RIP: Jacques Hamel (French Priest), Gary Marshall (Producer)
- American swimmer Ryan Lochte branded asshole–rightly so. He should perhaps consider a life in politics.
- Épi-pen prices increase 500% as Heather Bresch, Pharma CEO increases her own salary 670%
- Me-I quit internet service with AT&T after they double my monthly charge, and attempt to acquire service from the evil empire- Comcast
- My girls are settled in their respective colleges.
- My skin condition disappears as abruptly as it appeared in January…around the time college planning started— I am no longer the elephant man.
- Second attempt at ceasefire in Syria lasts 7 days.
- Hurricane season- 15 storms are named, 7 upgraded to hurricane status.
- Me- Comcast finally hooks up my new internet service which turns out to be almost as bad as not having internet service.
RIP: Edward Albee- (Playwright), and Arnold Palmer- (The golfer who annoyed every waitress who ever asked “What would you like to drink?” when he answered: “Would you mind mixing half a glass of ice tea with half lemonade.”)
- Presidential Debates prove entertaining.
- Pussygate- game changer?
- Clowning as a career option is no longer considered practical, as clownophobes are terrorized by the mere existence of clowns.
- Cubs win! (win what?)
- Me-I learn first hand how much easier life is for the mother of boys when preparing for a highschool dance than it is for the mother of girls.
- A health crisis nightmare begins for a family member-
- I age 10 years and my skin condition makes a reappearance.
RIP: Cub’s curse
- Hell freezes over as Donald Trump, (with the help of the Kremlin, and FBI’s James Comey), loses popular vote by just under 3 million votes, but will regardless be the First Dictator of the United States.
- The Dakota pipeline sheds light on the oil industry’s despicable practices, corporate greed, and the continued injustices inflicted on American Indians.
- Me- I can actually feel my hair turning gray as the health crisis in my family continues.

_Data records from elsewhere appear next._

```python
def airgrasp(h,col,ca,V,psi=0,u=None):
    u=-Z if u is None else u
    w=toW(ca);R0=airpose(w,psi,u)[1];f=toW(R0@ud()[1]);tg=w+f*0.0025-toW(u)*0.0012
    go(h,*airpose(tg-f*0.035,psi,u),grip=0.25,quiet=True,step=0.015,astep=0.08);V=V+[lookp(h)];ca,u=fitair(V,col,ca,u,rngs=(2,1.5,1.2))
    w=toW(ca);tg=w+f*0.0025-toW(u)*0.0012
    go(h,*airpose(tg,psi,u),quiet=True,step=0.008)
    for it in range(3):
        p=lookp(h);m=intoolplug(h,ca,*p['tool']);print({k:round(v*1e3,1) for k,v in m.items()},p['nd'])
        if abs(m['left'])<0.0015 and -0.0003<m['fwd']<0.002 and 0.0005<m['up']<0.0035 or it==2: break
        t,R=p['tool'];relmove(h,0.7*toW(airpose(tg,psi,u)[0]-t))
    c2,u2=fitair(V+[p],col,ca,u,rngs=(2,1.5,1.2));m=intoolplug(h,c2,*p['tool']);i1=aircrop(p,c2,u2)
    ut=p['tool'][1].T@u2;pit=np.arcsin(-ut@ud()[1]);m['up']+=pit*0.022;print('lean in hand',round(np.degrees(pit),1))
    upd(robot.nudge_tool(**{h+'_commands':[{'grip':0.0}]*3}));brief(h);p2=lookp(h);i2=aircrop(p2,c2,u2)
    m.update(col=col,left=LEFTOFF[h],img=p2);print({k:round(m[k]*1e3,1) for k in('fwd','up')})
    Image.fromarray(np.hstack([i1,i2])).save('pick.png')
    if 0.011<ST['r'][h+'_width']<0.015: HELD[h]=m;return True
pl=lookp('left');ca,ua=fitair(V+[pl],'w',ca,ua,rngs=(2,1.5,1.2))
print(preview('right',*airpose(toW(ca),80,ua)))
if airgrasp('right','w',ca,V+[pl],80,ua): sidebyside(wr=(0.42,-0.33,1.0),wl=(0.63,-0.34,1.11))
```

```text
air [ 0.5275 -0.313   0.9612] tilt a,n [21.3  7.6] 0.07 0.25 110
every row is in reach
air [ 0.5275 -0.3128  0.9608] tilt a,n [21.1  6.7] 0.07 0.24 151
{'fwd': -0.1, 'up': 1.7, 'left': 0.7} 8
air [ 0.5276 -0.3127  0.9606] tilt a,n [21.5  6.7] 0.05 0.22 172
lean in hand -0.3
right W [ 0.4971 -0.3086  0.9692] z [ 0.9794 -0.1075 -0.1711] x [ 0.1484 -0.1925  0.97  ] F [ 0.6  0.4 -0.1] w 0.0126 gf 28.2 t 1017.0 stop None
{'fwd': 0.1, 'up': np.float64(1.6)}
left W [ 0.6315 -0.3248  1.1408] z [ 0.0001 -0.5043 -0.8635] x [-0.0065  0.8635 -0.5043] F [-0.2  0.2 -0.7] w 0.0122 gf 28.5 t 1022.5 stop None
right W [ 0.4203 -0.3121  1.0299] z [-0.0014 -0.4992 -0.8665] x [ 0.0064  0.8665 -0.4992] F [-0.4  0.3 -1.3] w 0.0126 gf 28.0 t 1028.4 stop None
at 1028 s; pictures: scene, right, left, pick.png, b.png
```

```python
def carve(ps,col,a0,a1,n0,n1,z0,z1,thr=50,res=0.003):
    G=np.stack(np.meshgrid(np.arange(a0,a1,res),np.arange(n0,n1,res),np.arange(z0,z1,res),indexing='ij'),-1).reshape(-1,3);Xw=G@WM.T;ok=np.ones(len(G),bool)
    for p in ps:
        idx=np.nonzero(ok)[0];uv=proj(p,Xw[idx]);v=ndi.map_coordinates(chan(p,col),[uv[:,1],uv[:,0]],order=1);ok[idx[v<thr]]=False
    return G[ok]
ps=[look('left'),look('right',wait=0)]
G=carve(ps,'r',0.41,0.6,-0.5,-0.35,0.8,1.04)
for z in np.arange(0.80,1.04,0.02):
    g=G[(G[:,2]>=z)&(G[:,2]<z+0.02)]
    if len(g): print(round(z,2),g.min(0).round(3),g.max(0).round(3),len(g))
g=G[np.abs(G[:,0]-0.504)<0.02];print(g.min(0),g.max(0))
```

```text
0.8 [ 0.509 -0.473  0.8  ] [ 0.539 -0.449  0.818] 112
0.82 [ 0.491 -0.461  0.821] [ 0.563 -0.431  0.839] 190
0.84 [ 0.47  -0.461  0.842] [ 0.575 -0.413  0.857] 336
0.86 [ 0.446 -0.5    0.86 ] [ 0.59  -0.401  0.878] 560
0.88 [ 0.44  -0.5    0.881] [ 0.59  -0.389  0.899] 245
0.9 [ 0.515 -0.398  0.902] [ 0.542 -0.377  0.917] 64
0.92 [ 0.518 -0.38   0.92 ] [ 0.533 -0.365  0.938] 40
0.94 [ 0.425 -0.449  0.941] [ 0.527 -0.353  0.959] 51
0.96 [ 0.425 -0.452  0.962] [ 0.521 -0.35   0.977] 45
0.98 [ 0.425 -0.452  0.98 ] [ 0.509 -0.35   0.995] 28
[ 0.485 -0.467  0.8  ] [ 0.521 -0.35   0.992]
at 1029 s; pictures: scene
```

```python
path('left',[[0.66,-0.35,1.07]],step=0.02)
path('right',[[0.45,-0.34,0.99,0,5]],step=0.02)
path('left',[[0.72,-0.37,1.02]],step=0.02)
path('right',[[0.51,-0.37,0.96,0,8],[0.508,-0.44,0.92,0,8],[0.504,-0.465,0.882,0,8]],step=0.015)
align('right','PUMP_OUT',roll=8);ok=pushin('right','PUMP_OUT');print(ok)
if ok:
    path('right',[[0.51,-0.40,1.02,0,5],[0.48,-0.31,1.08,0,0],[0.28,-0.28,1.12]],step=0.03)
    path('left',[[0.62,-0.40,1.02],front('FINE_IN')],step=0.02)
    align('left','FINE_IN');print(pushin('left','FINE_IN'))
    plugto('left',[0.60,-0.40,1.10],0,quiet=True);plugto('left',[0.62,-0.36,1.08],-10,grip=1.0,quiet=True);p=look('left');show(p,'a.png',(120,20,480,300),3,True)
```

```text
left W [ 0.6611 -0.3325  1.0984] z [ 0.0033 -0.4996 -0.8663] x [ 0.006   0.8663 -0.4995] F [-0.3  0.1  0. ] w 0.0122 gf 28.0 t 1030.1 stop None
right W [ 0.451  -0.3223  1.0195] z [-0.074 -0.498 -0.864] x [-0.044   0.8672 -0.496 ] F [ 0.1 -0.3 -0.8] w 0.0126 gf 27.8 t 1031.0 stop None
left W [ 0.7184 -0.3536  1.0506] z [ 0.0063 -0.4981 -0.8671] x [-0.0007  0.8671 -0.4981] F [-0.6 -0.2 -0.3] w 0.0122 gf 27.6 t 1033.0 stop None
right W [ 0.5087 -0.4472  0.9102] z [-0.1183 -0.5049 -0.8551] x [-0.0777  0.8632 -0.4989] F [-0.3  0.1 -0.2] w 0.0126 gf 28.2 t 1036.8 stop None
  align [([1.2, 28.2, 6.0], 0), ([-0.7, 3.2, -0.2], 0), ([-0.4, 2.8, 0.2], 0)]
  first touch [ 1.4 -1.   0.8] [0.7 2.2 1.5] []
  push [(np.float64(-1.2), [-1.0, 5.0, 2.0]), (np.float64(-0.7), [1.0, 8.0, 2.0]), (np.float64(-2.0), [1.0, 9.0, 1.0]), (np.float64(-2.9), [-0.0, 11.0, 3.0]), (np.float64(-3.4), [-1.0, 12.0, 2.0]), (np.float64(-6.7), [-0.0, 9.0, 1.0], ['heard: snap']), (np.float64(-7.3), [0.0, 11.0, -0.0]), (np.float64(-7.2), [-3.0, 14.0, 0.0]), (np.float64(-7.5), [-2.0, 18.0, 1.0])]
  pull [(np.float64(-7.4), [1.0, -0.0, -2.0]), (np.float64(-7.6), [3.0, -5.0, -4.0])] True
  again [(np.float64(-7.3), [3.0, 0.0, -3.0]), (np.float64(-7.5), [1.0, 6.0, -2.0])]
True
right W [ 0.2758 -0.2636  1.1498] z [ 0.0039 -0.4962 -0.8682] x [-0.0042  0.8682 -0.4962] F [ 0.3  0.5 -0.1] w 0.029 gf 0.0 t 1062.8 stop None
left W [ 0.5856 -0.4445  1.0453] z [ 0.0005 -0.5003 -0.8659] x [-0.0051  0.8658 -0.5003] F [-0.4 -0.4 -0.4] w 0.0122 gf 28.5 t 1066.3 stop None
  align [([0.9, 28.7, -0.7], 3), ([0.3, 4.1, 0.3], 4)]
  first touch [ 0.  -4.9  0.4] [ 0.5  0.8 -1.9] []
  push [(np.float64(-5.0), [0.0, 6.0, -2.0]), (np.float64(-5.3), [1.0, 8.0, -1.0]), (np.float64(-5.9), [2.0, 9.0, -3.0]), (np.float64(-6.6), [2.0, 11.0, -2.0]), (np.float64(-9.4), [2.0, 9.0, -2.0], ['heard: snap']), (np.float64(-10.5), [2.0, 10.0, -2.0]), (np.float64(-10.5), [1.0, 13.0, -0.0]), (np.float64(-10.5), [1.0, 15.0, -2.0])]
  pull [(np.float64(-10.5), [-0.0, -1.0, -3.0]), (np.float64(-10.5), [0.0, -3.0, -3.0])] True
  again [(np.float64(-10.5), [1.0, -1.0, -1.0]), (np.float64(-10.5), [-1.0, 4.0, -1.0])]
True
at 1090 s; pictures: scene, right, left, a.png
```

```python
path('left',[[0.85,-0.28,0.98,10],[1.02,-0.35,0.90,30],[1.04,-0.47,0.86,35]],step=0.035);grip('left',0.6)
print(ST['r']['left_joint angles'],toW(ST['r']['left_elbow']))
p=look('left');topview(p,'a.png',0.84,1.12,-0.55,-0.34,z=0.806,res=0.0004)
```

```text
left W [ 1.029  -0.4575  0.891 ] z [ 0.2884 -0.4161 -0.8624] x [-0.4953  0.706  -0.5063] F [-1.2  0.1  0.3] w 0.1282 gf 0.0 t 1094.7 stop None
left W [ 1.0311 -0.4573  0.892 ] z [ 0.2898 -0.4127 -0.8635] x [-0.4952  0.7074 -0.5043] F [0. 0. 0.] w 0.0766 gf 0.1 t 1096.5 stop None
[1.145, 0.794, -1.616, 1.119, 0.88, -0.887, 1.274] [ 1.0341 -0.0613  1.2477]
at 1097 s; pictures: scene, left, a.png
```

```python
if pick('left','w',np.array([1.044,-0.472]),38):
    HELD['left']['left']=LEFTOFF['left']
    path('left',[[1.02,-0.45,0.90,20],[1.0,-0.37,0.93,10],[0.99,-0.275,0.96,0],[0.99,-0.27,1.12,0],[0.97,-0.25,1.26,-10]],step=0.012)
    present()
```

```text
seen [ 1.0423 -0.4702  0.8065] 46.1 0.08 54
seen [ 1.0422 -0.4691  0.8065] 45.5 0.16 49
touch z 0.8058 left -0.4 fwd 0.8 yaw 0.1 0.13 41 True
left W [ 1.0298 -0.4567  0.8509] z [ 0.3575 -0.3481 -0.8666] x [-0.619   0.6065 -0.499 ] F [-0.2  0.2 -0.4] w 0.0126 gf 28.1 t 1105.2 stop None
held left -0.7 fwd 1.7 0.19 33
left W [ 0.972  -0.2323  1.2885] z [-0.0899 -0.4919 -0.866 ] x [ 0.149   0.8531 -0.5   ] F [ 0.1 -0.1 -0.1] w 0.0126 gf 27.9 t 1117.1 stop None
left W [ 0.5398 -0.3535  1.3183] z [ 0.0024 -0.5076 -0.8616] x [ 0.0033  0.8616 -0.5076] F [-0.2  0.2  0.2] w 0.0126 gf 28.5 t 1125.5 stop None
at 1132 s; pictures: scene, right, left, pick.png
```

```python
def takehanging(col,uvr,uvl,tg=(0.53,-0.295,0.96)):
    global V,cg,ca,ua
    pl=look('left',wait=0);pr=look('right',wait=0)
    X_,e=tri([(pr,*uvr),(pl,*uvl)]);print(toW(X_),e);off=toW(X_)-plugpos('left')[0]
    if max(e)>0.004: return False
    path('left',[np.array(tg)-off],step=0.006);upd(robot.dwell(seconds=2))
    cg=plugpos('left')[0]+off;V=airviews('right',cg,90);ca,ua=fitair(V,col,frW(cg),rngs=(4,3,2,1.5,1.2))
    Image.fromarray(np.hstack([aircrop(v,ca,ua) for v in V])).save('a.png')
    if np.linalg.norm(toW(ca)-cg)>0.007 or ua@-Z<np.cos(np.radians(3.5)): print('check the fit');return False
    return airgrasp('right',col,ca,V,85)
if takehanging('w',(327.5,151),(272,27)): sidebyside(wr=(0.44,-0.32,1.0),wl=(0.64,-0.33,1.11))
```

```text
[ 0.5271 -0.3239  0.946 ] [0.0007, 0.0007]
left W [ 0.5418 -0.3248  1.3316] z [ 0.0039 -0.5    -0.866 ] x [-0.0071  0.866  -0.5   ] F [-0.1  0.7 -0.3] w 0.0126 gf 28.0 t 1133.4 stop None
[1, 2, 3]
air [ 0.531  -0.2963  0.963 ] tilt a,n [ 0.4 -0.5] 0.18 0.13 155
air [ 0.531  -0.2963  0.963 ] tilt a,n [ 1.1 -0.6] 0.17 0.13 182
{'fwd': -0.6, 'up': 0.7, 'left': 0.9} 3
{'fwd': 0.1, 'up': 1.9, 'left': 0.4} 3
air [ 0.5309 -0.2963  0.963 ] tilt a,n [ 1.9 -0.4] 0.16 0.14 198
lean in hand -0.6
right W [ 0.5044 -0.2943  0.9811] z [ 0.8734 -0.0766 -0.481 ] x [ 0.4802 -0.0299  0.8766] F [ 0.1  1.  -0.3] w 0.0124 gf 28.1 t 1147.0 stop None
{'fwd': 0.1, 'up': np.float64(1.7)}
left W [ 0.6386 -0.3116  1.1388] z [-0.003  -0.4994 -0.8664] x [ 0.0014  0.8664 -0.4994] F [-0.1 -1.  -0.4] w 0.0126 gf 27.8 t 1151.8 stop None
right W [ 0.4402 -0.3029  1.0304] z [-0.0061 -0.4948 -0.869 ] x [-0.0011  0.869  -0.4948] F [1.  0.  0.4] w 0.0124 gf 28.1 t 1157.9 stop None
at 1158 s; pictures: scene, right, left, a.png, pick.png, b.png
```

- Hating Trump is a welcome distraction, and has become my hobby.
RIP- Florence Henderson (Mrs. Brady), Leonard Cohen (songwriter), Fidel Castro (dictator), American Democracy (and ethics)
- 12 people are killed when a lorry ploughs into a Christmas market in Berlin.
- Third attempt at Syrian ceasefire begins.
- Andrei Karlov, Russian ambassador to Turkey, gunned down by riot police officer, who screams “Allahu Akbar” and “Don’t forget Aleppo, don’t forget Syria.”
- In response to every U.S. intelligence agency known to man confirming Russian interference in the 2016 presidential election, Donald Trump says we are all sore losers, then rolls over to give Vladimir Putin an open mouth kiss. (Part of that is fake news.)
- Obama issues new sanctions against Russia, to which Trump responds: “I think we ought to get on with our lives. I think that computers have complicated lives very greatly. The whole age of computer has made it where nobody knows exactly what is going on. We have speed, we have a lot of other things, but I’m not sure we have the kind, the security we need.” – This quote has not been embellished; he really is that stupid.
- Donald Trump takes credit for every job ever created in US.
- New Years Eve nightclub shooting in Istanbul leaves at least 40 dead.
- Me-My family health crisis on hold- whether it is over remains to be seen.
Coming next year: Brexit Begins, Trump Inauguration, Trump Impeachment…
I should mention that the only item on my to-do list for 2016, (my novel), will roll over to 2017.